Sin novedad, baronesa
Confieso no entender las razones que están moviendo la llamada remodelación del paseo del Prado. Hace unos cuantos años se oyó hablar con frecuencia de una hermosa mujer, cultivada, poco dichosa y tan bella, que alcanzó uno de los galardones que otorgan determinadas empresas mercantiles traficantes con la belleza, hasta ahora femenina. La conocí personal y superficialmente en el club de golf La Moraleja, cuando empezaba el furor irrigatorio de la reseca meseta madrileña. Y recuerdo con nitidez que me cayó muy bien aquella rubia catalana que supo sobreponerse a la pacata y estúpida moralina con la que quisieron castigarla por ser guapa, por tener un hijo, de padre, por cierto, muy conocido, por hablar idiomas y por mantener una desafiante sonrisa. Aquella elegante y exquisita mujer se casó con el trasunto de Tarzán y, después, con un aristócrata tudesco, batido en el tráfico de armas y en cualquier tipo de especulación a lo grande, que iba desde los carros de combate a los ascensores.
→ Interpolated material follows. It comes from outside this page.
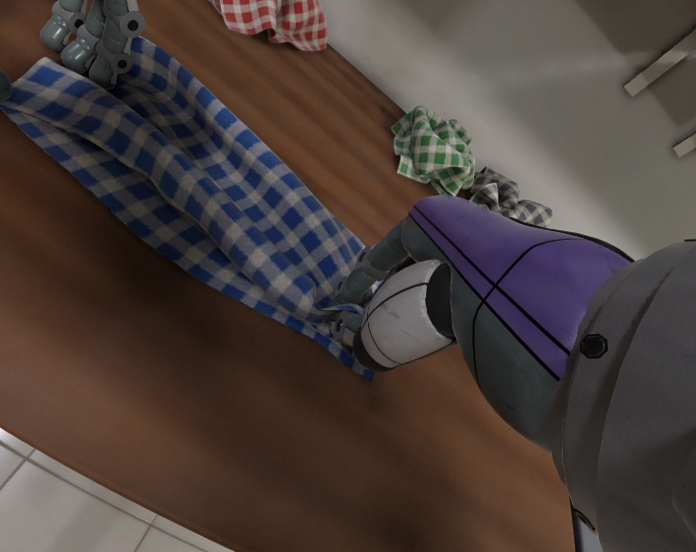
Mantuvo el tipo en la jet set oscilante entre las nieves de Gstaad, la ribera del lago Leman y los amaneceres de Bora Bora, pasando por la explosiva Marbella del príncipe Hohenlohe. Una mujer tenaz en un mundo envidioso y hostil, que acabó siendo profetisa en su propia tierra. El marido hizo buenos negocios en España, incrementando una ya sólida fortuna. Era, también, tenaz coleccionista de arte, o sea, ganaba dinero buscando, cambiando, vendiendo y guardando algunas obras de arte, las que consideraba mejores. Así se hizo con una notable colección donde, suele suceder, hay de todo, incluso cosas muy buenas.
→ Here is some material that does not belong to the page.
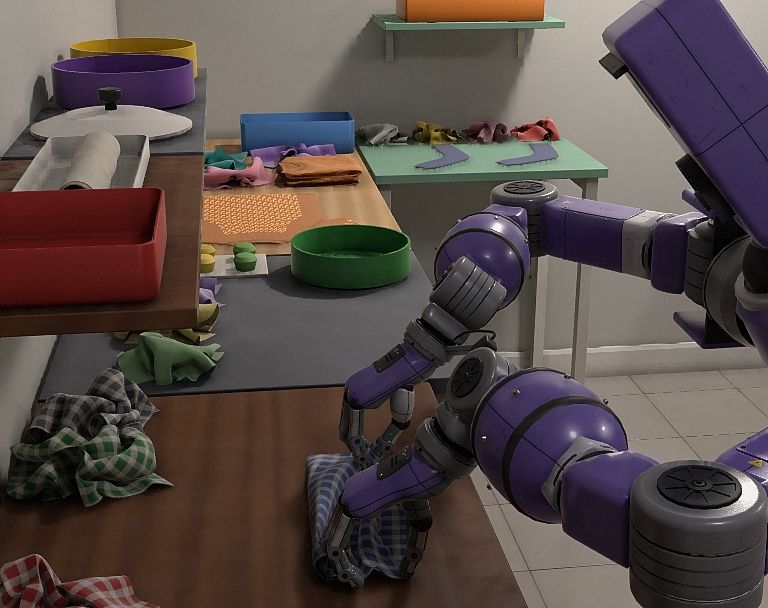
Entre aquel esplendor de obras muy poco habidas en España y generosamente en las pinacotecas francesas, inglesas y americanas, llegó la publicitada colección. Hay quien dice preferible que el arte se concentre en determinados sitios, ya que es más lógico que el admirador se desplace para verlas que andar colgándolas y descolgándolas de sus presuntas paredes finales. No fue ése el criterio, y hace unos cuantos años se enhebró una gran operación económica por la que Madrid, en un espacio inferior a los 500 metros, albergaba una concentración museística envidiable. Sobre todo porque estaba bien claro que los aficionados del mundo entero, si querían ver juntos numerosos y singulares goyas, velázquez, grecos, zurbaranes y otros fértiles genios, tenían que venir a Madrid. A mano quedaba la Escuela de Bellas Artes de San Fernando y, hacia el Sur, la conversión del antiguo Hospital General en Centro de Arte Reina Sofía; y el hermoso edificio de Vistahermosa, prolongación del Prado, en otro gran museo de pintura. Cabría decir que nunca es excesivo, pero también que la idea primitiva -que no parece haber cambiado- es el préstamo por cantidades muy elevadas y finitas de un patrimonio ajeno, con ejemplares valiosos y exóticos. Hay quien sabe por qué y en qué momento aquella operación de arriendo se consolidó tomando, primero, con timidez, y después, de forma resuelta y pública, el nombre de Museo Thyssen, en lo que era el anejo de Vistahermosa.
Hay polémica con unos cuantos árboles, zafarrancho poco explicable en esta ciudad nuestra de cuyo verdor deberíamos estar permanentemente orgullosos los madrileños. El copioso, casi abrumador, tesoro del Botánico podría sufrir con la pacatería de protestar por el enraizamiento de unos cuantos ejemplares, algunos de los cuales apenas tienen diez años y tampoco se trata de prohijarles o darles un apellido que no necesitan.
La señora baronesa -según las crónicas- ha pillado un metejón impropio de su equilibrada inteligencia y amenaza con encadenarse a uno de los troncos aledaños al edificio. Si las autoridades municipales, autonómicas o siderales se ven amenazadas con un hecho tan estrambótico, creo que lo más sensato, correcto y cortés es permitir a la señora baronesa que se encadene donde mejor le plazca, como reconocimiento de Madrid por habernos prestado hermosura tanta y tanto impresionismo del que carecíamos. En el antiguo cuplé, el mayordomo iba anunciándole tragedia tras desgracia a la señora baronesa, templada por el estribillo de que todo iba bien. Madrid tiene los enormes problemas de toda gran población y, precisamente, la polémica ha ido a instalarse donde menos es precisa. Alguien tendría que poner un reconfortante colofón al asunto. "¡Dejadlo de una vez, que así es el Prado!".